‘Hey Tony, do you want a Hand?’

February 3rd, 2007

Giants 1, Phoenix 2 

Those where the mocking yet fateful words of one fan bellowing above the silent Odyssey crowd as Tony Hand controlled the puck along the half boards on a Manchester powerplay.  Before anyone had the chance to laugh or indeed cringe at the inevitable, the inevitable happened.  Tony wound up and lazered the puck high into the Giants goal to tie up the game.  He gilded across the ice with his arms in the air and intentionally or not his jersey with the number 9 and the name Hand pointing right across towards the section the now silent fan sat.  It was all going one way from then on in.

The Giants are now 5-6 in their last eleven games with one of them defeats coming in a shootout.  Not quite championship winning material for the team once in complete control of their fate.  Failing to make the playoffs is highly unlikely but the way the team and their confidence has collapsed of late you’ve got to wonder if the title favourites, final four lock in’s are going to salvage anything from this season.

After starting the New Year 3-0 Giants fans had good reason to believe the dark days of December where behind them and given Coventry’s brief slip-up, their team where in good shape to roll on and retain their title.  Then came Manchester.  A poor 3-2 defeat on Saturday night was followed up by an embarrassing 2-1 loss last night.  Not embarrassing in the sense that the defeat came to Manchester but embarrassing with regards to some players effort.  They went one up early and all seemed well, but 38 shots later they remained on a total of one goal with the guys who in the first few months where scoring for fun, unable to hit a barn door.  The days when the Giants had four guys in the top five in league scoring and averaging over four goals per game seem a long way away.

One man void of all blame is goalie Mike Minard.  There’s nothing he could do about the result and had no chance on either goal.  When Manchester scored their second and the game winner, Mike proceeded to show his frustration to the team in front of him by throwing his stick at the plexi glass on two occasions before breaking it up.  I feared to see what he would have done had he got his hands on one of the players.  It was no coincidence that Roman Gavalier was the man to go talk to him.

The forwards looked laboured throughout, it looked like the ten yard dash was an effort and that they had weights in their skates.  One minute someone would step up with an excellent play, the next the same guy would make a blunder turning the puck over.  The defence looked loose at times, Gavalier was on his game as always but with the usually exceptional Morin logging yet another ton of ice time, he struggled for a change.  Kelman and Walton together had it hard and a lack of defensive depth in the team is beginning to show by the game.  Kelman’s form of late has been hard to put a finger on, the offensive defenseman, after averaging over a point per game through the first twenty games has just three in his last fifteen (he managed one helper in last nights contest).  Some are linking the dip in scoring from the blue-line to his announcement of taking over the reigns as GM next season and on a training basis this year.  To be fair to Killer, he’s playing alongside young Graeme Walton, who although having a terrific season by his standards is no Gavalier or Morin and Todd often finds himself covering up for the young Belfast boy.

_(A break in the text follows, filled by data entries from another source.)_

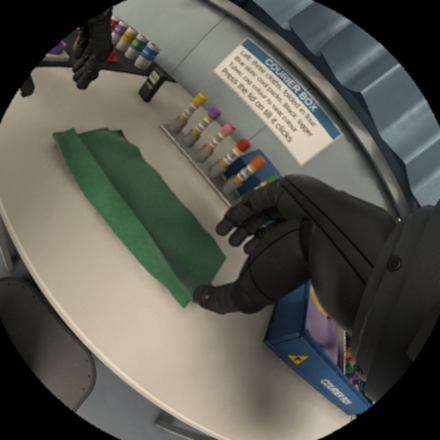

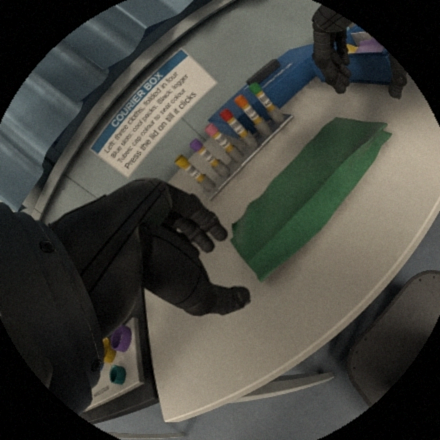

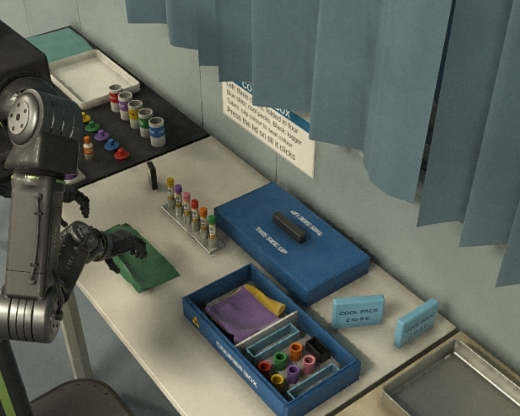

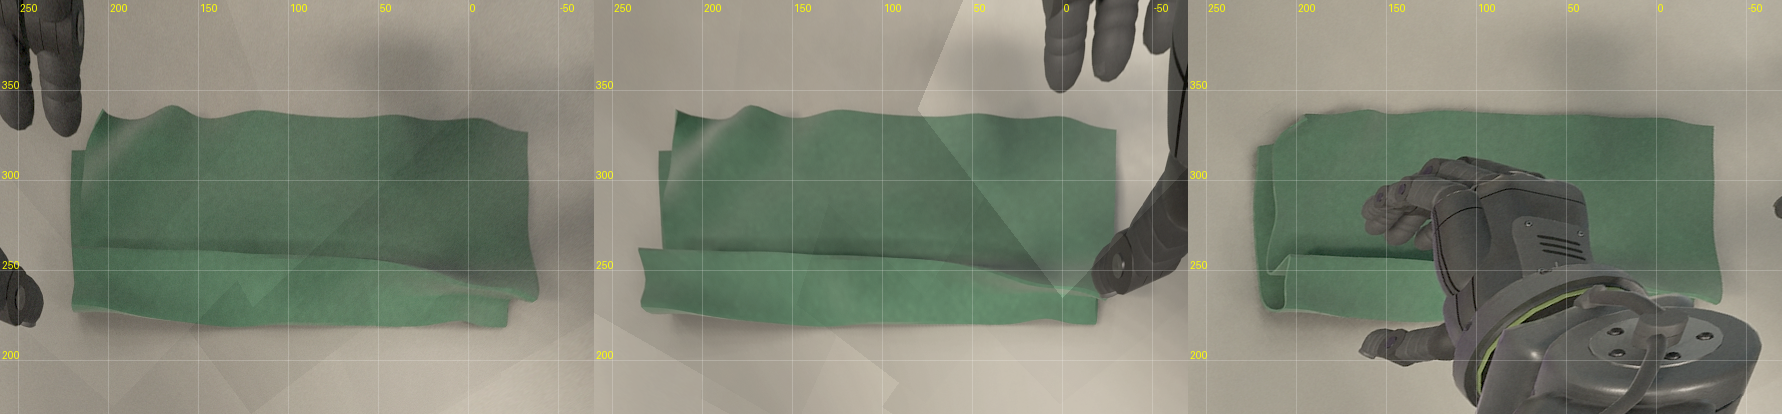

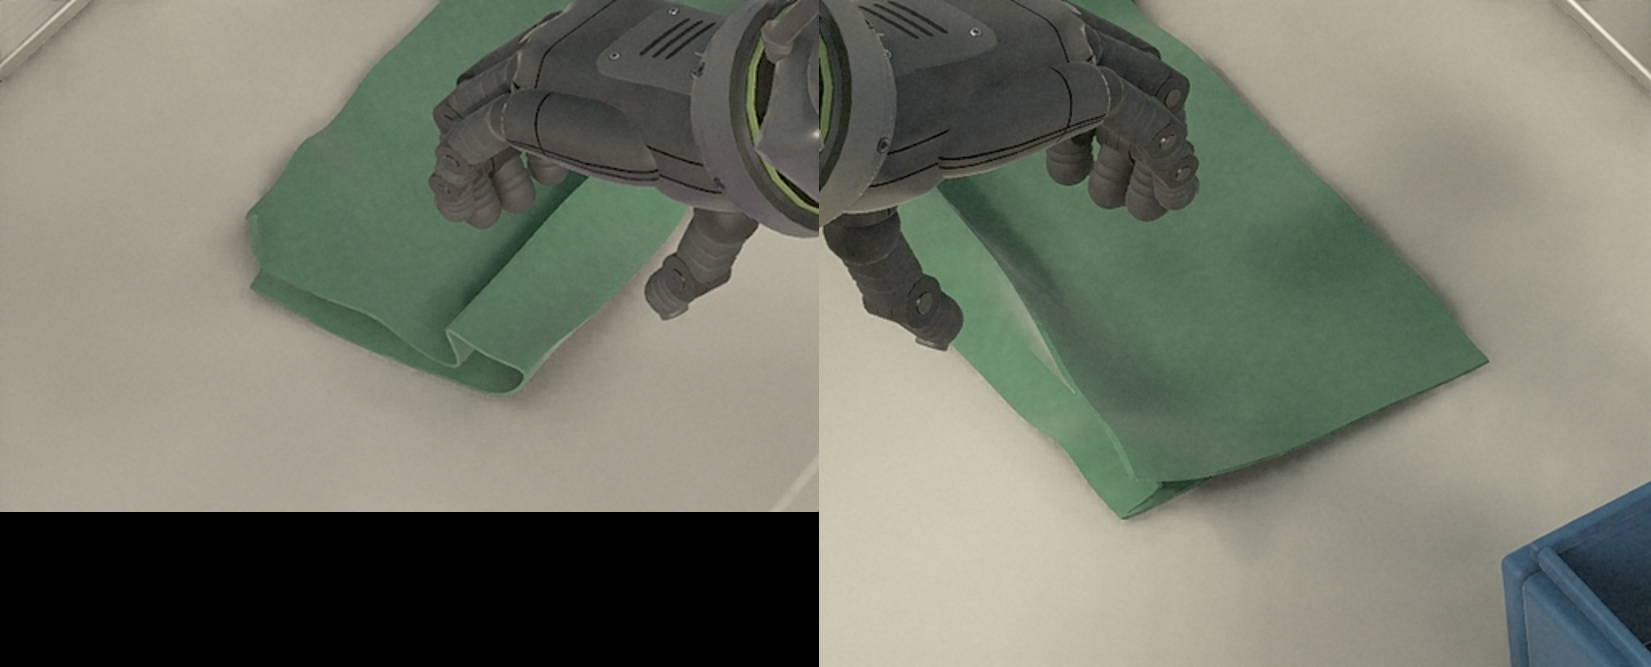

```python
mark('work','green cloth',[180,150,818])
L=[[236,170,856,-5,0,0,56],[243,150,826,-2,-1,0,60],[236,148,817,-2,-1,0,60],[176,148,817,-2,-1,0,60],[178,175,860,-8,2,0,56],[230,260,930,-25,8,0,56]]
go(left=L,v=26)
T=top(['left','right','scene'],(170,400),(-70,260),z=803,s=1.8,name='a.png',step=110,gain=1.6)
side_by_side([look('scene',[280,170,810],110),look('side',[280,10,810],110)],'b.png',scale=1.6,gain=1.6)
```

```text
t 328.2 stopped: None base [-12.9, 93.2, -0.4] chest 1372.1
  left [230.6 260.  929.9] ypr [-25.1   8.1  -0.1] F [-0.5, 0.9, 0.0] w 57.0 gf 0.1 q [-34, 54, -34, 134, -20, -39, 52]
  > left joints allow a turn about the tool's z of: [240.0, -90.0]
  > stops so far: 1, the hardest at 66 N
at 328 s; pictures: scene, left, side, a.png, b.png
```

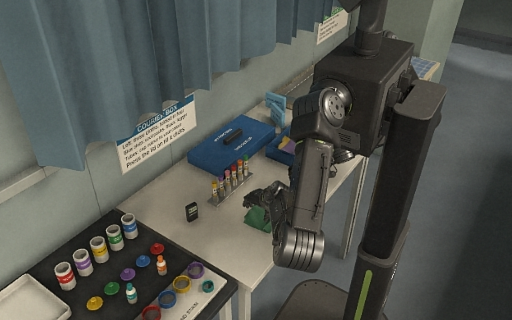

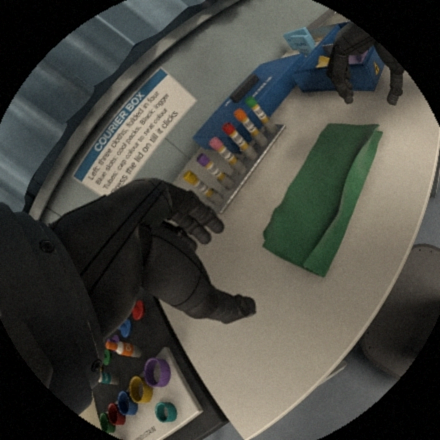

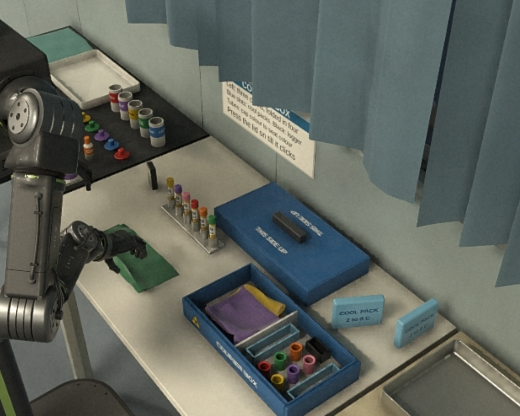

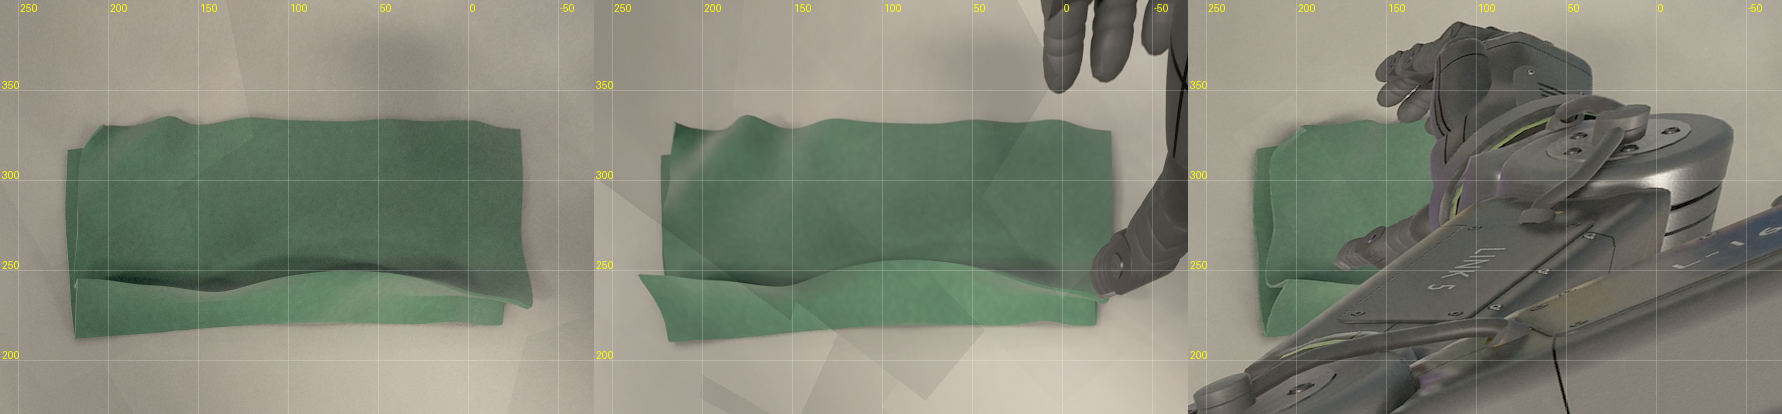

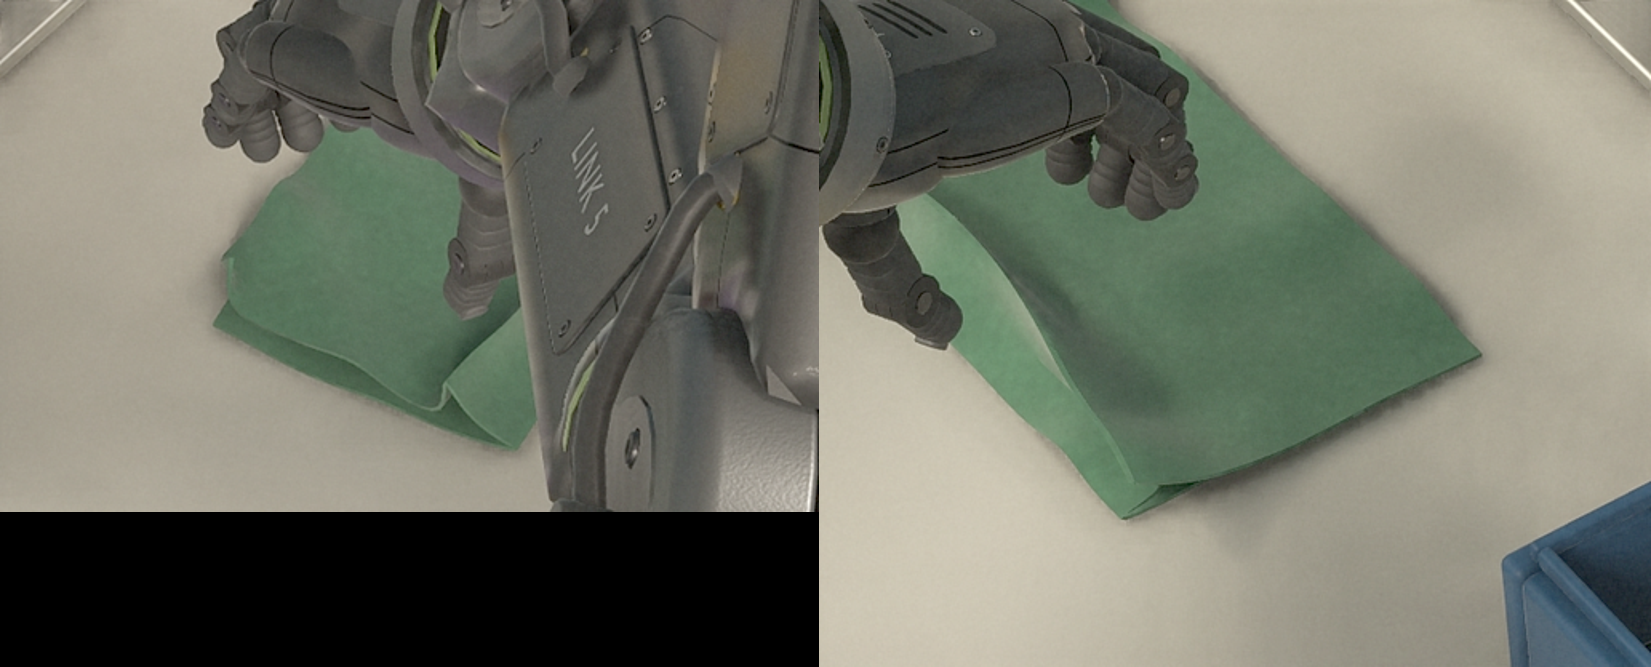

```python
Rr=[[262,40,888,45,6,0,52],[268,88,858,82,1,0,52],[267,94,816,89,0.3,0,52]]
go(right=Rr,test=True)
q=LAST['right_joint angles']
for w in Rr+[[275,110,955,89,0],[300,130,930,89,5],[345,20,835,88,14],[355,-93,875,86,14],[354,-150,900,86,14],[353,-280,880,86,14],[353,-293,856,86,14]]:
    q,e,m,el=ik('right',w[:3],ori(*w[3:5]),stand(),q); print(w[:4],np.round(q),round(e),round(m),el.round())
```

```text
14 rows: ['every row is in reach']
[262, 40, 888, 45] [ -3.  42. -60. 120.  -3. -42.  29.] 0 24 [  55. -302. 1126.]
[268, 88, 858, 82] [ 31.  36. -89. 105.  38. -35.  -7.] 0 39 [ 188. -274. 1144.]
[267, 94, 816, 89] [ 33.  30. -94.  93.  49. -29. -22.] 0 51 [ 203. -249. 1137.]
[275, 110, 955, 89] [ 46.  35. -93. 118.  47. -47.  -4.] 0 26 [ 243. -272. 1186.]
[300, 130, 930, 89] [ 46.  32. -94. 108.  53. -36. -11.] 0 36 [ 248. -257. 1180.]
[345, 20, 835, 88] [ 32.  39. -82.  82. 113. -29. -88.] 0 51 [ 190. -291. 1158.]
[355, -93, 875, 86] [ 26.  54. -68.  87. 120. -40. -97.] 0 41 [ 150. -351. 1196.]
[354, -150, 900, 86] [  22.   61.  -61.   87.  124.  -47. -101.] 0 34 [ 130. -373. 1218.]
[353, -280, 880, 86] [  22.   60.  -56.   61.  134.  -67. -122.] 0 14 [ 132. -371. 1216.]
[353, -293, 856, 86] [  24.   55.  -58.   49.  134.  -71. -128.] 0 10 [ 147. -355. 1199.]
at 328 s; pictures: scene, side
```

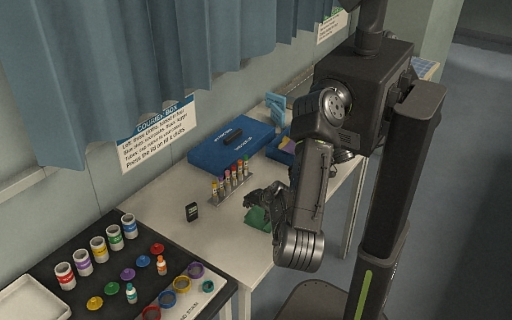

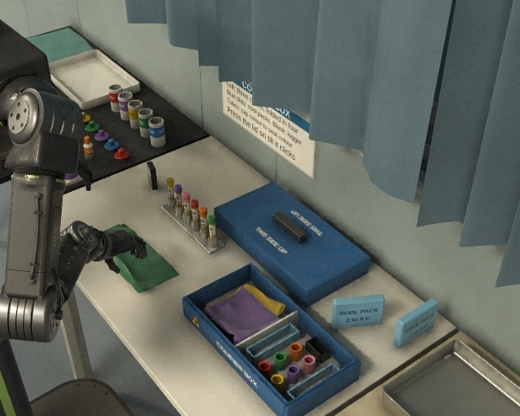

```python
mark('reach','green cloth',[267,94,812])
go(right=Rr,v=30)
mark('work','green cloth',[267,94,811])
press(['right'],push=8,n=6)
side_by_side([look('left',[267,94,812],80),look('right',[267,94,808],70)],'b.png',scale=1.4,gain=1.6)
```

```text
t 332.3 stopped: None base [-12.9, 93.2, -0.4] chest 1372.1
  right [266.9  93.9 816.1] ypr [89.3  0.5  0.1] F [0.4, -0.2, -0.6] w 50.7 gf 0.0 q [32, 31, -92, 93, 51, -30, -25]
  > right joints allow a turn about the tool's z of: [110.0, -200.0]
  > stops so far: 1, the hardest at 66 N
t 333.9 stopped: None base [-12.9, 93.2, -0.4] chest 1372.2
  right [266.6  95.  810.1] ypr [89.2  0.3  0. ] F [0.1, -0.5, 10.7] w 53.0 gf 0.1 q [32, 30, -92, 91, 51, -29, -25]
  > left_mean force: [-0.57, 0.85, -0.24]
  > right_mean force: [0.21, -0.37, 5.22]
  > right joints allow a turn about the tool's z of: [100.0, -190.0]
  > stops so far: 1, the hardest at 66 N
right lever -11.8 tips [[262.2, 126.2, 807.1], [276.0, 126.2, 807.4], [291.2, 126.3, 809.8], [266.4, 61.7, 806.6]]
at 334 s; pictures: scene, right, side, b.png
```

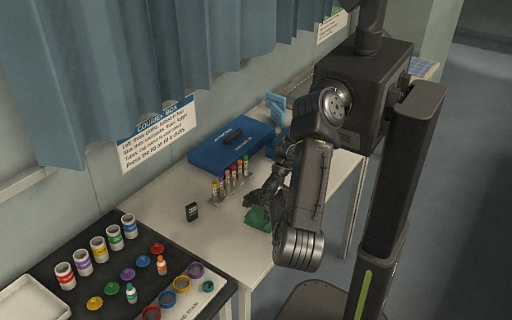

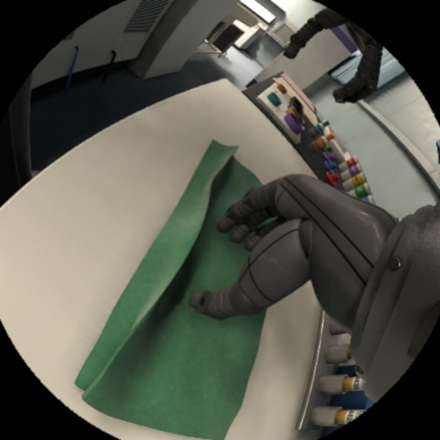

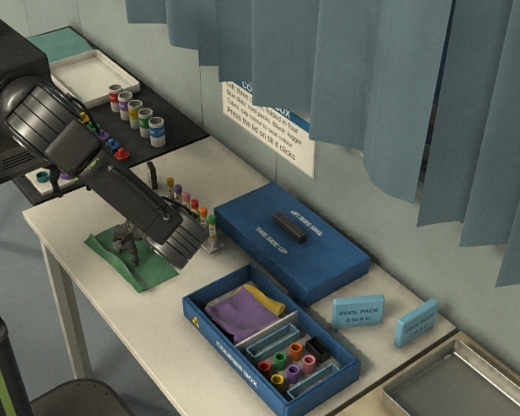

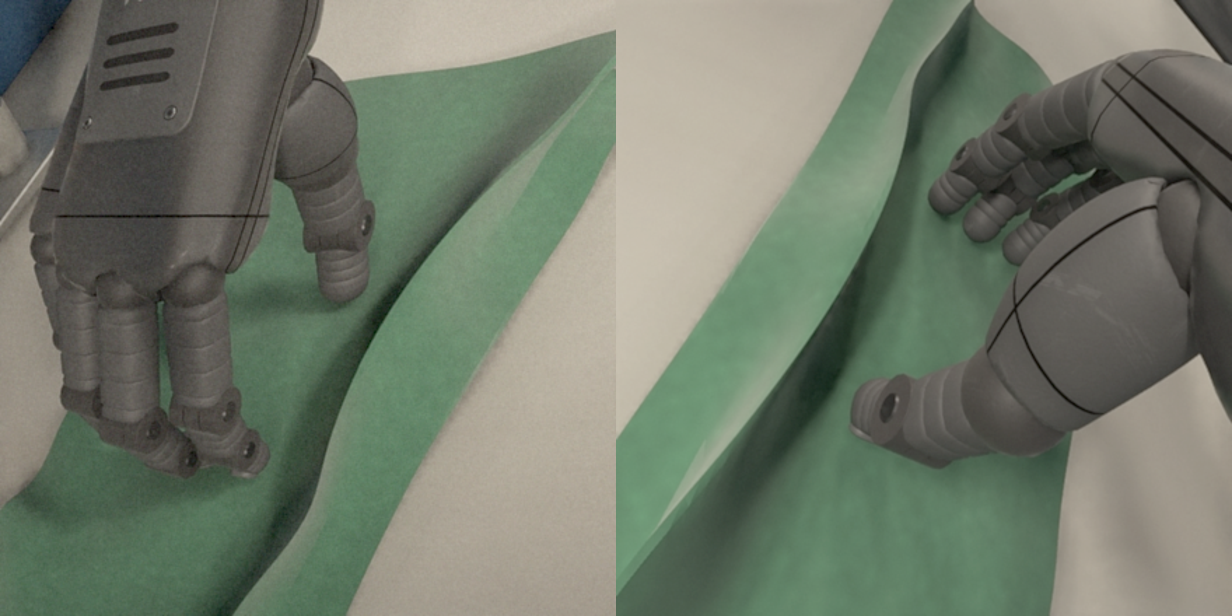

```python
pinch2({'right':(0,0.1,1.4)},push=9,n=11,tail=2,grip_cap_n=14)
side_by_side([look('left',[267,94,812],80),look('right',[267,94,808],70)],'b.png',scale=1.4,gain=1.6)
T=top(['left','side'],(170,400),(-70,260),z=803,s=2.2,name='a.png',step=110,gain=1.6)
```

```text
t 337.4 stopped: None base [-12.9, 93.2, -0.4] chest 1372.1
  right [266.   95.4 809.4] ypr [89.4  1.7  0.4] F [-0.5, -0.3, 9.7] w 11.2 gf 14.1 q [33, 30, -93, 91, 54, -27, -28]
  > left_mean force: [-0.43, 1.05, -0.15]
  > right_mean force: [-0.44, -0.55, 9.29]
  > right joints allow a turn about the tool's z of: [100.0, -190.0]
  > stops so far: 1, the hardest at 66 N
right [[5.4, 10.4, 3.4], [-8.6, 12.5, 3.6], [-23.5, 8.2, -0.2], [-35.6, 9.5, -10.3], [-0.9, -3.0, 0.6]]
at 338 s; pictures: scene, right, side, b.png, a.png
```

Still, it’s in the forward department where the problems really lie of late.

Changes are what the fans are crying out for, but even that mightn’t help at this stage.  Coach Ed Courtenay is fast running out of ideas with his team.  He’s exhausted all avenues, he’s mixed and matched the lines so much that everyone has played with everyone else and yet the scoring rut continues.  No doubt he’s went over and over the powerplay at practice all week yet it continues to struggle.  As for them changes, well where do you start?  In an ideal bad situation you would have three or four players to point the finger to who where dragging the team down but in this case it’s the entire team who are collectively struggling.  Unless you want to hand them all their P45’s with the exception of the ever impressive Roman Gavalier.

Watching last night I convinced myself of one thing - Should George Awada ever leave this team, (and I’m not suggesting he do - he’s had little luck in front of goal this year but continues to work hard for the cause) the ‘C’ should go straight onto the chest of Roman Gavalier.  He may not speak much English, but the sweat he serves up for the cause of the Belfast Giants night in night out speaks volumes that any hockey player or fan understands.

Giants-History.com 3 stars:
1st Star: Roman Gavalier - Skated all night long, worked his ass off.
2nd Star: Mike Minard - The only man who could do nothing about the shambles in front of him.
3rd Star: Curtis Huppe - Grabbed our only goal.  Remains our only in form forward.